For pharmacokinetic evaluation, plasma samples were analyzed for concentrations of alpha1-PI using (a) a potency (functional activity) assay to measure only the active concentration of protein capable of inhibiting neutrophil elastase (via a colorimetric method ), and (b) a content (antigenic) assay based on immunoprecipitation of soluble alpha1-PI antigen, using a corresponding alpha1-PI antiserum to measure both functionally active and inactive forms of the protein (by immunonephelometry [Behring Nephelometer BNII]). Both validated assays were applied to the analysis of each plasma sample. The concentration data are reported in the unit of mg/mL, and also in the unit of μM from the content assay in conformance with historical data. For the potency assay, the conversion factor is 1 mg/mL alpha1-PI equivalent to 19.2 μM. For the content assay, 1 mg/mL alpha1-PI is equivalent to 22.6 μM. The lower limit of quantification for alpha1-PI in plasma using the potency assay was 0.007 mg/mL and 0.07 mg/mL using the content assay.
Only the results of the potency assay were used for primary statistical analyses to determine pharmacokinetic comparability between the 2 treatments. The primary pharmacokinetic parameter used for treatment comparison was the area under the plasma alpha1-PI concentration versus time curve over 7 days' post-infusion (AUC0-7 days) at steady state (ie, after the last dose administered in each treatment period). Using the potency assay results for the primary pharmacokinetic parameter eliminates the inherent bias in plasma concentrations of total antigenic alpha1-PI between the 2 products with different antigenic content but administered at the same dose based on potency. Since the content assay has been used historically to report serum levels of alpha1-PI, especially trough levels, it was also performed to provide supportive data for historical comparison.
Other pharmacokinetic parameters determined for alpha1-PI included first observed peak plasma alpha1-PI concentration following drug infusion (Cmax), time to reach observed Cmax (tmax), terminal half-life (t1/2), observed plasma alpha1-PI trough concentration prior to the start of infusions (Ctrough), and average trough concentration of alpha1-PI at steady state (mean Ctrough). The pharmacokinetic parameters of alpha1-PI at steady state were calculated at the end of the first and second 8-week double-blind treatment periods using noncompartmental pharmacokinetic methods with WinNonLin Professional Software, version 4.1 (Pharsight Corporation, Mountain View, California, USA).
Safety data included frequency and nature of adverse events (AEs), exacerbations of pulmonary disease, vital signs, and laboratory data. Alpha1-PI antibody testing was also performed by Prolastin-C antibody screening enzyme-linked immunosorbent assay with a detection limit of 250 ng/mL. Subjects also underwent testing for human immunodeficiency virus (HIV), hepatitis B virus (HBV), hepatitis C virus (HCV), and parvovirus B19 using viral nucleic acid testing by polymerase chain reaction (PCR) at baseline and Weeks 9 and 17, and nucleic acid testing by PCR and viral serology testing at study end (Week 24). If a viral serology test result was positive at Week 24, or if any PCR result was positive at any time point during the study, then the sample retained at baseline was serologically tested.
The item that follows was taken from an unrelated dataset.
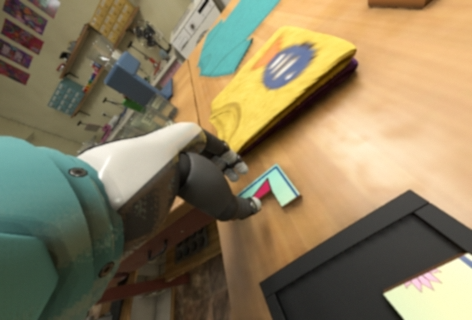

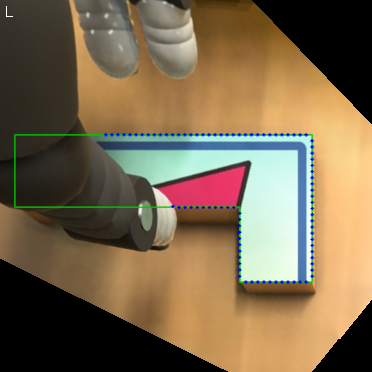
The sample size of 20 subjects (10 subjects per treatment sequence) was sufficient to demonstrate comparability with regard to AUC0-7days with 90% power up to a standard deviation of 0.288 of the difference in the loge scale (this corresponds to a mean square error in the ANOVA ≤ 0.041) under the assumption of an expected mean treatment difference of 0 (or treatment ratio of 1), a lower equivalence limit of -0.223 (= loge 0.8), an upper equivalence limit of 0.223 (= loge 1.25), and a one-sided alpha of 0.05 (corresponds to a 90% confidence interval [CI]).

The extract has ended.